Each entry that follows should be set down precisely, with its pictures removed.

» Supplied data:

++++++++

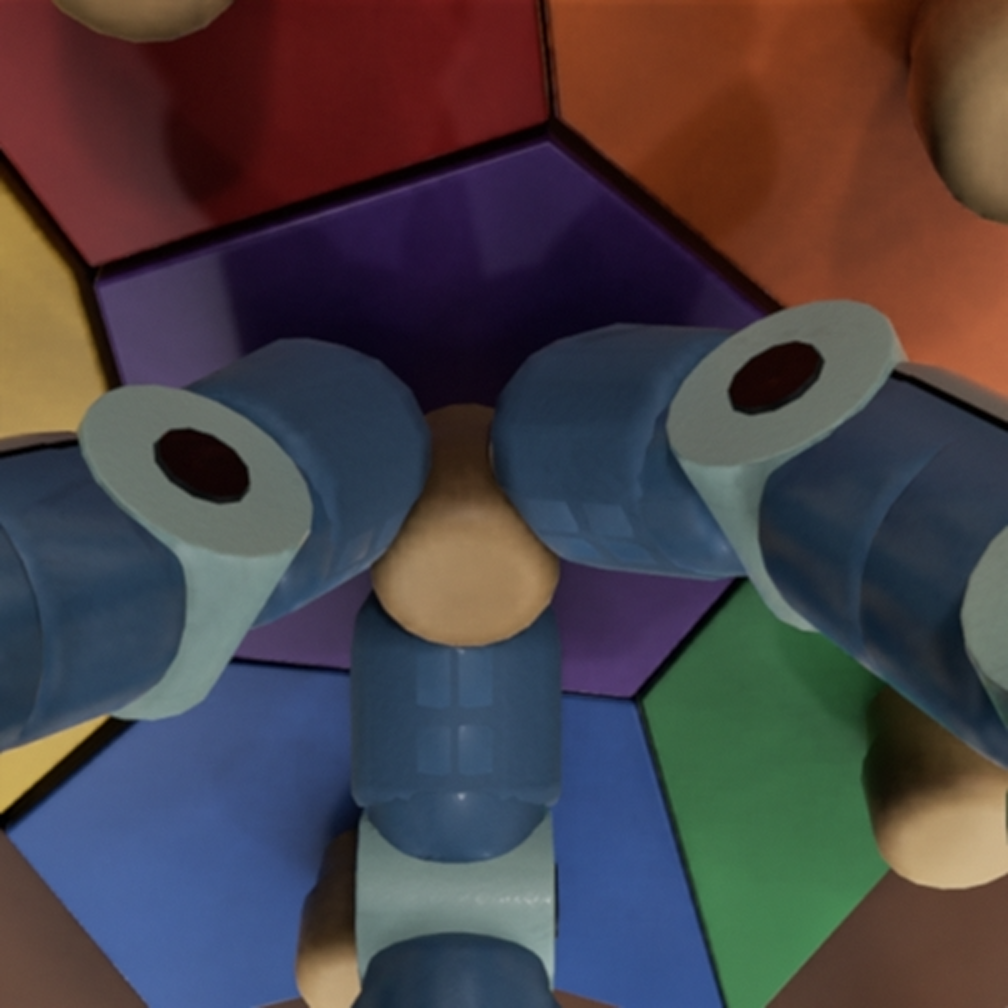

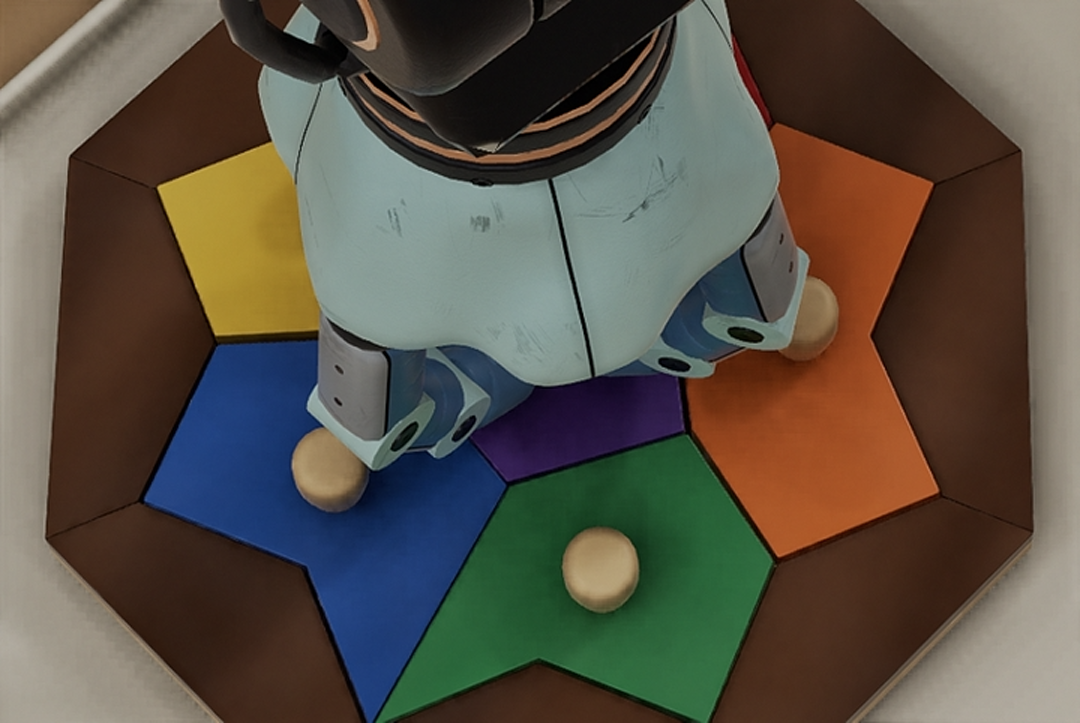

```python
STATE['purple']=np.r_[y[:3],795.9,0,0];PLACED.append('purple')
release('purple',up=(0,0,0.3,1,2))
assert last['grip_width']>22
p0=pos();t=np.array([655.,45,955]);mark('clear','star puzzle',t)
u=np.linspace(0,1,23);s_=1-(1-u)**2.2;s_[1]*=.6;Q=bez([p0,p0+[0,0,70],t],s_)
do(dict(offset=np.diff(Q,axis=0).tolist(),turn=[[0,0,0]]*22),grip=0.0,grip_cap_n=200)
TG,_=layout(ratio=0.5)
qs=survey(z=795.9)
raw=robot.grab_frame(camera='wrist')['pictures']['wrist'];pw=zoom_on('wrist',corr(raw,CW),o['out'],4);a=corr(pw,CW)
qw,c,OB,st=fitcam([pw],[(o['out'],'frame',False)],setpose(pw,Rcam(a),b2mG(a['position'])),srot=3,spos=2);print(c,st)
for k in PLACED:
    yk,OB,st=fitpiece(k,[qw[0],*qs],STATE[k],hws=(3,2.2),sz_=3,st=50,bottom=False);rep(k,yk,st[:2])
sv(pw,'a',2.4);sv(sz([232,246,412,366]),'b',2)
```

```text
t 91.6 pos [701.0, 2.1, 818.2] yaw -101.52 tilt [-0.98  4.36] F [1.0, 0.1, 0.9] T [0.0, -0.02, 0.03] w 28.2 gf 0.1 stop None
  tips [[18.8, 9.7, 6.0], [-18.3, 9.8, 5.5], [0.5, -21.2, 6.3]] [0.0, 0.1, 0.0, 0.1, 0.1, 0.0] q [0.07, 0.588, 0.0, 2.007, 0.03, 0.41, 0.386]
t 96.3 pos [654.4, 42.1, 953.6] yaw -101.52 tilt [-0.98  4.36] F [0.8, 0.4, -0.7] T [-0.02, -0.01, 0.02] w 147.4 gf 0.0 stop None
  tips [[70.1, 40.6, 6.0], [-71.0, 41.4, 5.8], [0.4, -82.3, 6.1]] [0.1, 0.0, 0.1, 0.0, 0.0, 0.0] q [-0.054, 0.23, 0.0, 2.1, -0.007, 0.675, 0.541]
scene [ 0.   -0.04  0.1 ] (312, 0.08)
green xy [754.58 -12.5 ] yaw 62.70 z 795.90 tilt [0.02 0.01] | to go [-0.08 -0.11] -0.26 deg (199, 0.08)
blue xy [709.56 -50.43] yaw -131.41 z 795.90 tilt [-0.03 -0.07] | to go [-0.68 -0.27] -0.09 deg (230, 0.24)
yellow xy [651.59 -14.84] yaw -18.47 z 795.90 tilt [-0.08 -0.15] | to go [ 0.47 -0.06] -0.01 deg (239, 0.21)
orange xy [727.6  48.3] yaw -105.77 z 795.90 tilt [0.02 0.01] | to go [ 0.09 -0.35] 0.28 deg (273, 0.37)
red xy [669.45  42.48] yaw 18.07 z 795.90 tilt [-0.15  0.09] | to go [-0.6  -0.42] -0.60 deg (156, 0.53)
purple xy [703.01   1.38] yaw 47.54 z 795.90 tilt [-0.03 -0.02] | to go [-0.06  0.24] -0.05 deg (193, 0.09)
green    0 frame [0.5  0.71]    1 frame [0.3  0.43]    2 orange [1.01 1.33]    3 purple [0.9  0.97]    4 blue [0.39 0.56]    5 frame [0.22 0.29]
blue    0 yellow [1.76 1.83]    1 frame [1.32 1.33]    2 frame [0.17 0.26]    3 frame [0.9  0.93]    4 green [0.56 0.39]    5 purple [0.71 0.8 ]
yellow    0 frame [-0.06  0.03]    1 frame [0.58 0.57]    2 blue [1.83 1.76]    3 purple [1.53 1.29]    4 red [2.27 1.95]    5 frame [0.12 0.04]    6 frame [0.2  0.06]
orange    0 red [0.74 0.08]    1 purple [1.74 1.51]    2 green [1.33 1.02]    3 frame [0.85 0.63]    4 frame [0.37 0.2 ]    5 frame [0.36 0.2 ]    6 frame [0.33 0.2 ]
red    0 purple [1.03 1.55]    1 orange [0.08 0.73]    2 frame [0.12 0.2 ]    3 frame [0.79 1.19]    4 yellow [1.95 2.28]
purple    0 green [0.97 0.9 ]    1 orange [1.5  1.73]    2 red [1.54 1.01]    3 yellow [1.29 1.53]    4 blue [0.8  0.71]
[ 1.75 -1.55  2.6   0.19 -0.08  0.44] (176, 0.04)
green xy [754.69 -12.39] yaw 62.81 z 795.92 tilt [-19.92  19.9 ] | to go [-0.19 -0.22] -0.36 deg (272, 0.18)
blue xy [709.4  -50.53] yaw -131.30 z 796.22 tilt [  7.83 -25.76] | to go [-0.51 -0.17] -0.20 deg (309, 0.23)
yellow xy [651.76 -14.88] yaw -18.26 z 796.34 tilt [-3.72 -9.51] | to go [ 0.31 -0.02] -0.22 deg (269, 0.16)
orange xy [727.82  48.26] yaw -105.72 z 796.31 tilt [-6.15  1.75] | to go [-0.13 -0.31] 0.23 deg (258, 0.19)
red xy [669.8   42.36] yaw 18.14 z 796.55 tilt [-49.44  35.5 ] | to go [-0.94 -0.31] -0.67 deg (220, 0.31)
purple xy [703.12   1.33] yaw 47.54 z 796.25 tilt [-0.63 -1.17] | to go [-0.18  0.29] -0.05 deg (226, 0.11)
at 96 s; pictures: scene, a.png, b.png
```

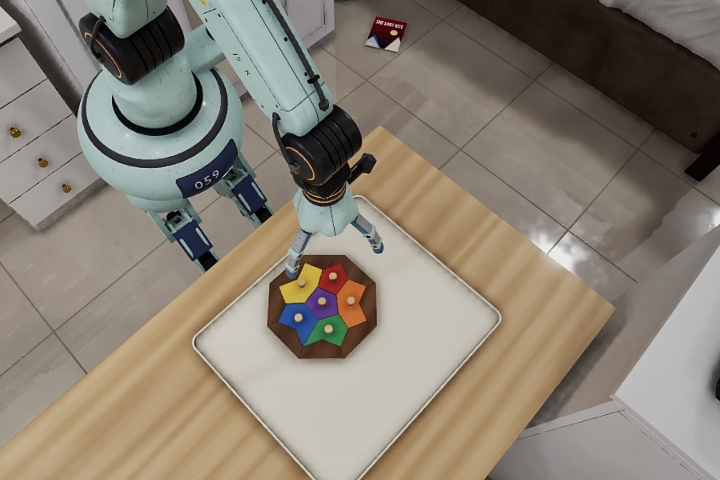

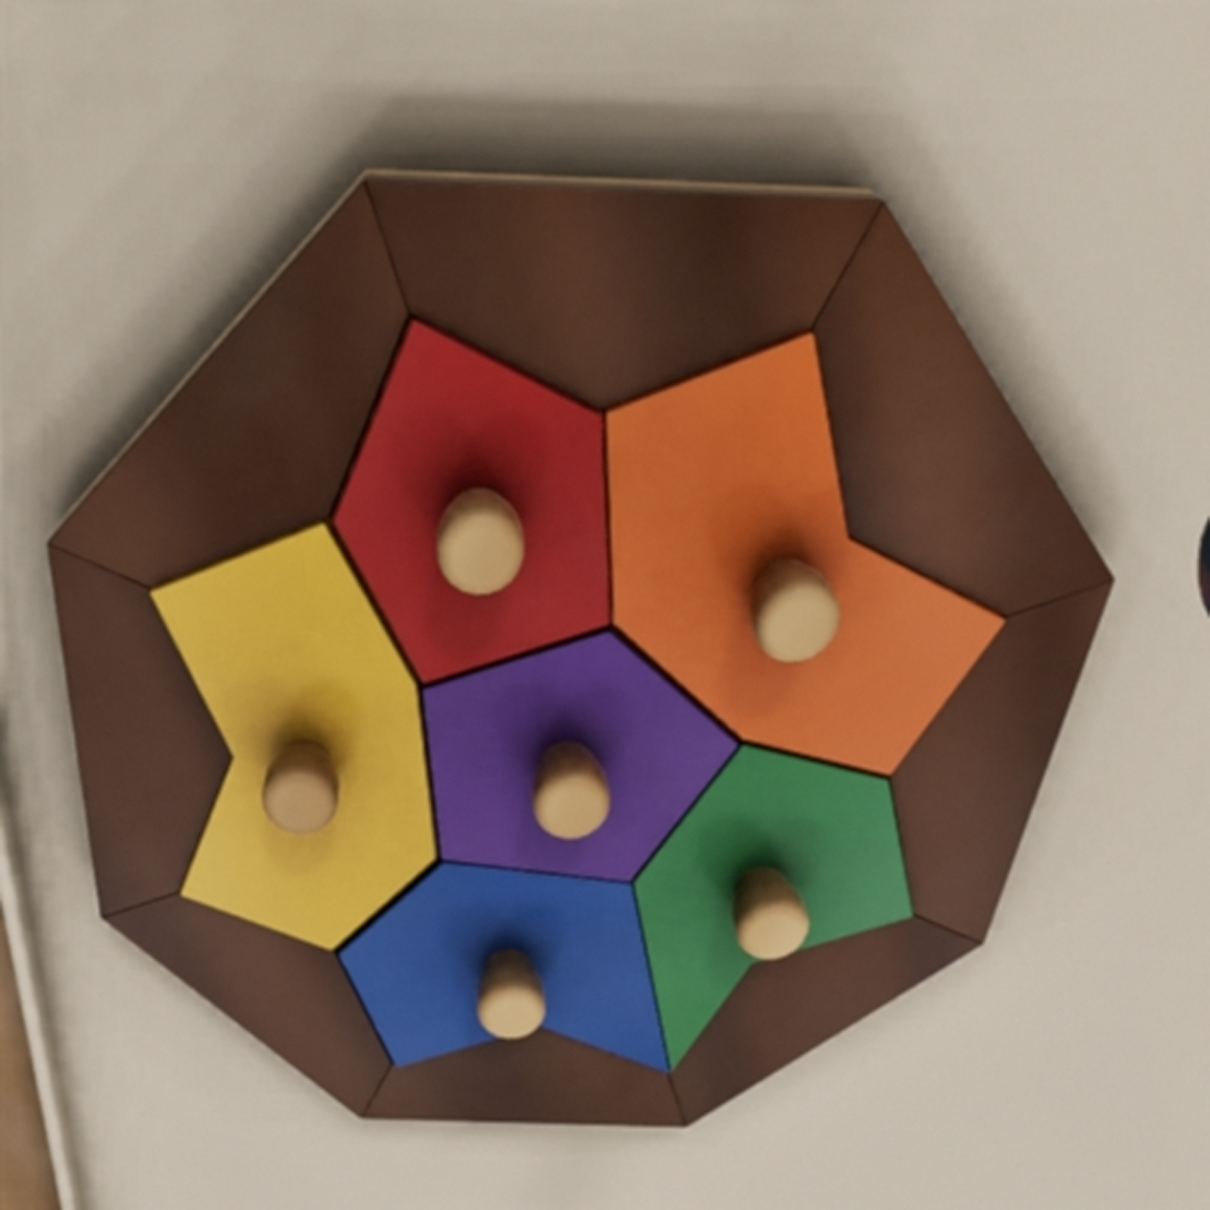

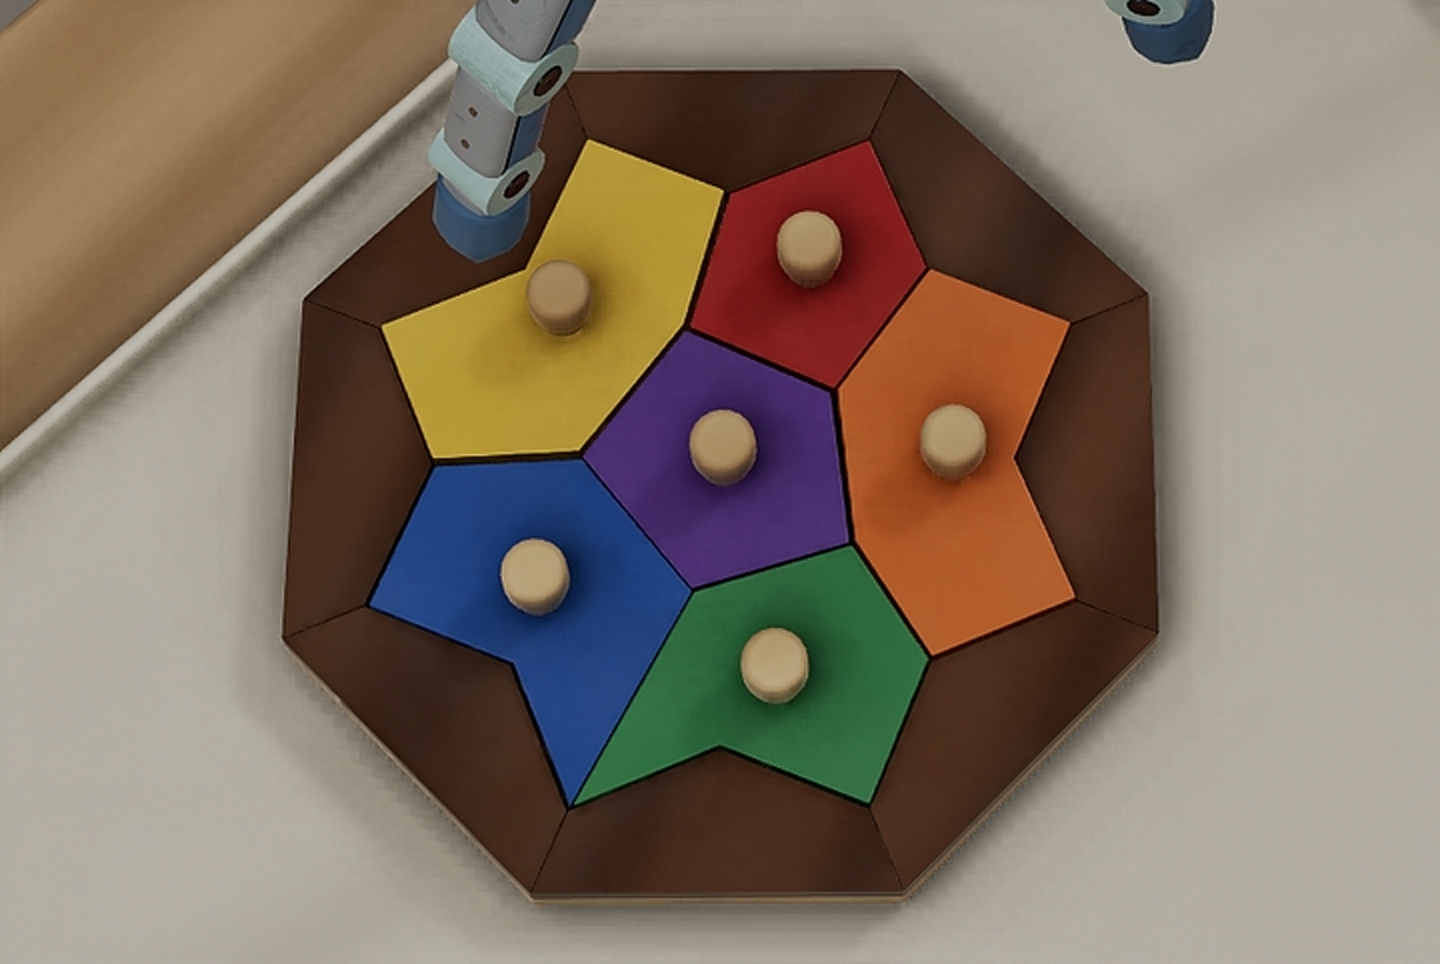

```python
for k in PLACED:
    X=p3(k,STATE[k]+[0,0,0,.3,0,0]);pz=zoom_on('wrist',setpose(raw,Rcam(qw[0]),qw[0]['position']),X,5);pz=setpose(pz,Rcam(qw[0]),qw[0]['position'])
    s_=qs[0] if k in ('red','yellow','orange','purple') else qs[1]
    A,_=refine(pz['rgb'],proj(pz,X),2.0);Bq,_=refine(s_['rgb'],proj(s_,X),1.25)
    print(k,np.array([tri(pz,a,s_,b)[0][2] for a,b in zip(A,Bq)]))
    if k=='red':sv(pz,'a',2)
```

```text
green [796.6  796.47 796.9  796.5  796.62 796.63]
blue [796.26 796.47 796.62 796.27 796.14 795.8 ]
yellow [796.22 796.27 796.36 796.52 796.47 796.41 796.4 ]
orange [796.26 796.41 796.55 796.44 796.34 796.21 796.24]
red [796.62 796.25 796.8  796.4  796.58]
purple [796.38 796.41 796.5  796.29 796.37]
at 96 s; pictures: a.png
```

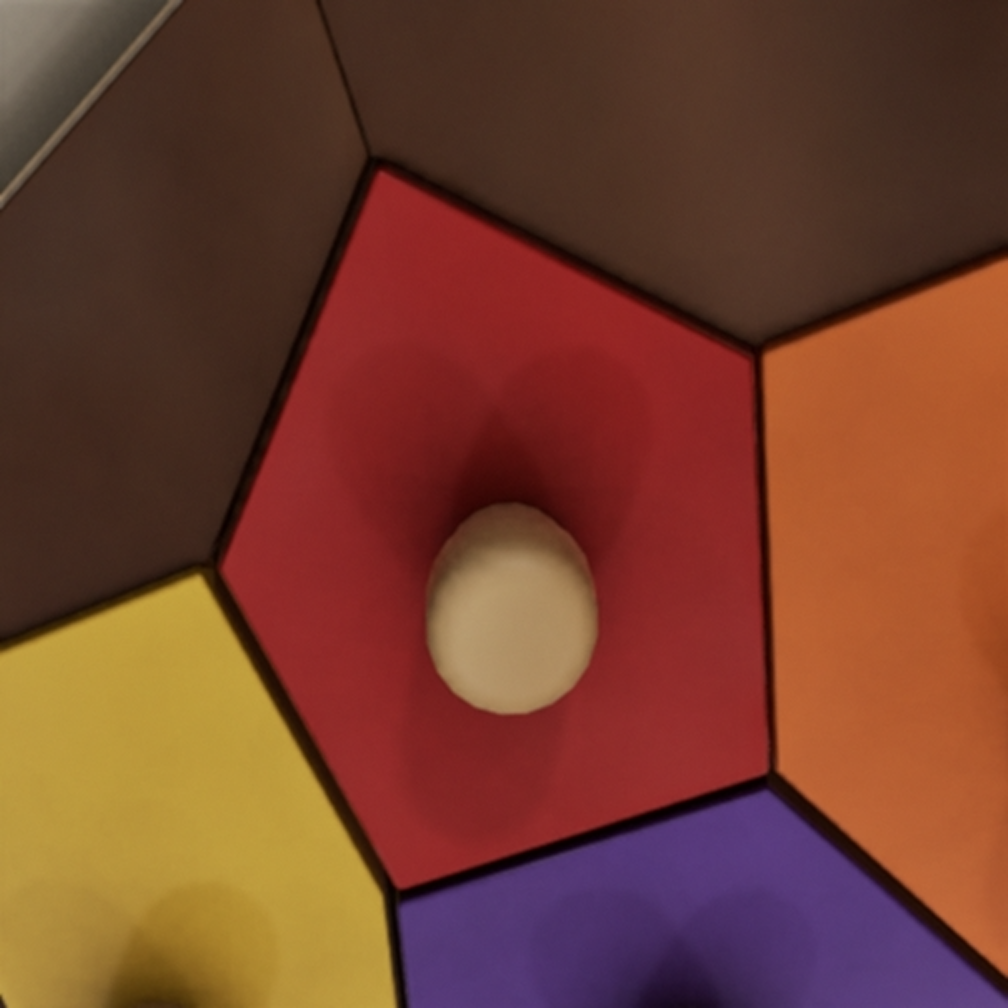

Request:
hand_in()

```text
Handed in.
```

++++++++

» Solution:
```python
STATE['purple']=np.r_[y[:3],795.9,0,0];PLACED.append('purple')
release('purple',up=(0,0,0.3,1,2))
assert last['grip_width']>22
p0=pos();t=np.array([655.,45,955]);mark('clear','star puzzle',t)
u=np.linspace(0,1,23);s_=1-(1-u)**2.2;s_[1]*=.6;Q=bez([p0,p0+[0,0,70],t],s_)
do(dict(offset=np.diff(Q,axis=0).tolist(),turn=[[0,0,0]]*22),grip=0.0,grip_cap_n=200)
TG,_=layout(ratio=0.5)
qs=survey(z=795.9)
raw=robot.grab_frame(camera='wrist')['pictures']['wrist'];pw=zoom_on('wrist',corr(raw,CW),o['out'],4);a=corr(pw,CW)
qw,c,OB,st=fitcam([pw],[(o['out'],'frame',False)],setpose(pw,Rcam(a),b2mG(a['position'])),srot=3,spos=2);print(c,st)
for k in PLACED:
    yk,OB,st=fitpiece(k,[qw[0],*qs],STATE[k],hws=(3,2.2),sz_=3,st=50,bottom=False);rep(k,yk,st[:2])
sv(pw,'a',2.4);sv(sz([232,246,412,366]),'b',2)
```

```text
t 91.6 pos [701.0, 2.1, 818.2] yaw -101.52 tilt [-0.98  4.36] F [1.0, 0.1, 0.9] T [0.0, -0.02, 0.03] w 28.2 gf 0.1 stop None
  tips [[18.8, 9.7, 6.0], [-18.3, 9.8, 5.5], [0.5, -21.2, 6.3]] [0.0, 0.1, 0.0, 0.1, 0.1, 0.0] q [0.07, 0.588, 0.0, 2.007, 0.03, 0.41, 0.386]
t 96.3 pos [654.4, 42.1, 953.6] yaw -101.52 tilt [-0.98  4.36] F [0.8, 0.4, -0.7] T [-0.02, -0.01, 0.02] w 147.4 gf 0.0 stop None
  tips [[70.1, 40.6, 6.0], [-71.0, 41.4, 5.8], [0.4, -82.3, 6.1]] [0.1, 0.0, 0.1, 0.0, 0.0, 0.0] q [-0.054, 0.23, 0.0, 2.1, -0.007, 0.675, 0.541]
scene [ 0.   -0.04  0.1 ] (312, 0.08)
green xy [754.58 -12.5 ] yaw 62.70 z 795.90 tilt [0.02 0.01] | to go [-0.08 -0.11] -0.26 deg (199, 0.08)
blue xy [709.56 -50.43] yaw -131.41 z 795.90 tilt [-0.03 -0.07] | to go [-0.68 -0.27] -0.09 deg (230, 0.24)
yellow xy [651.59 -14.84] yaw -18.47 z 795.90 tilt [-0.08 -0.15] | to go [ 0.47 -0.06] -0.01 deg (239, 0.21)
orange xy [727.6  48.3] yaw -105.77 z 795.90 tilt [0.02 0.01] | to go [ 0.09 -0.35] 0.28 deg (273, 0.37)
red xy [669.45  42.48] yaw 18.07 z 795.90 tilt [-0.15  0.09] | to go [-0.6  -0.42] -0.60 deg (156, 0.53)
purple xy [703.01   1.38] yaw 47.54 z 795.90 tilt [-0.03 -0.02] | to go [-0.06  0.24] -0.05 deg (193, 0.09)
green    0 frame [0.5  0.71]    1 frame [0.3  0.43]    2 orange [1.01 1.33]    3 purple [0.9  0.97]    4 blue [0.39 0.56]    5 frame [0.22 0.29]
blue    0 yellow [1.76 1.83]    1 frame [1.32 1.33]    2 frame [0.17 0.26]    3 frame [0.9  0.93]    4 green [0.56 0.39]    5 purple [0.71 0.8 ]
yellow    0 frame [-0.06  0.03]    1 frame [0.58 0.57]    2 blue [1.83 1.76]    3 purple [1.53 1.29]    4 red [2.27 1.95]    5 frame [0.12 0.04]    6 frame [0.2  0.06]
orange    0 red [0.74 0.08]    1 purple [1.74 1.51]    2 green [1.33 1.02]    3 frame [0.85 0.63]    4 frame [0.37 0.2 ]    5 frame [0.36 0.2 ]    6 frame [0.33 0.2 ]
red    0 purple [1.03 1.55]    1 orange [0.08 0.73]    2 frame [0.12 0.2 ]    3 frame [0.79 1.19]    4 yellow [1.95 2.28]
purple    0 green [0.97 0.9 ]    1 orange [1.5  1.73]    2 red [1.54 1.01]    3 yellow [1.29 1.53]    4 blue [0.8  0.71]
[ 1.75 -1.55  2.6   0.19 -0.08  0.44] (176, 0.04)
green xy [754.69 -12.39] yaw 62.81 z 795.92 tilt [-19.92  19.9 ] | to go [-0.19 -0.22] -0.36 deg (272, 0.18)
blue xy [709.4  -50.53] yaw -131.30 z 796.22 tilt [  7.83 -25.76] | to go [-0.51 -0.17] -0.20 deg (309, 0.23)
yellow xy [651.76 -14.88] yaw -18.26 z 796.34 tilt [-3.72 -9.51] | to go [ 0.31 -0.02] -0.22 deg (269, 0.16)
orange xy [727.82  48.26] yaw -105.72 z 796.31 tilt [-6.15  1.75] | to go [-0.13 -0.31] 0.23 deg (258, 0.19)
red xy [669.8   42.36] yaw 18.14 z 796.55 tilt [-49.44  35.5 ] | to go [-0.94 -0.31] -0.67 deg (220, 0.31)
purple xy [703.12   1.33] yaw 47.54 z 796.25 tilt [-0.63 -1.17] | to go [-0.18  0.29] -0.05 deg (226, 0.11)
at 96 s; pictures: scene, a.png, b.png
```




```python
for k in PLACED:
    X=p3(k,STATE[k]+[0,0,0,.3,0,0]);pz=zoom_on('wrist',setpose(raw,Rcam(qw[0]),qw[0]['position']),X,5);pz=setpose(pz,Rcam(qw[0]),qw[0]['position'])
    s_=qs[0] if k in ('red','yellow','orange','purple') else qs[1]
    A,_=refine(pz['rgb'],proj(pz,X),2.0);Bq,_=refine(s_['rgb'],proj(s_,X),1.25)
    print(k,np.array([tri(pz,a,s_,b)[0][2] for a,b in zip(A,Bq)]))
    if k=='red':sv(pz,'a',2)
```

```text
green [796.6  796.47 796.9  796.5  796.62 796.63]
blue [796.26 796.47 796.62 796.27 796.14 795.8 ]
yellow [796.22 796.27 796.36 796.52 796.47 796.41 796.4 ]
orange [796.26 796.41 796.55 796.44 796.34 796.21 796.24]
red [796.62 796.25 796.8  796.4  796.58]
purple [796.38 796.41 796.5  796.29 796.37]
at 96 s; pictures: a.png
```


Request:
hand_in()

```text
Handed in.
```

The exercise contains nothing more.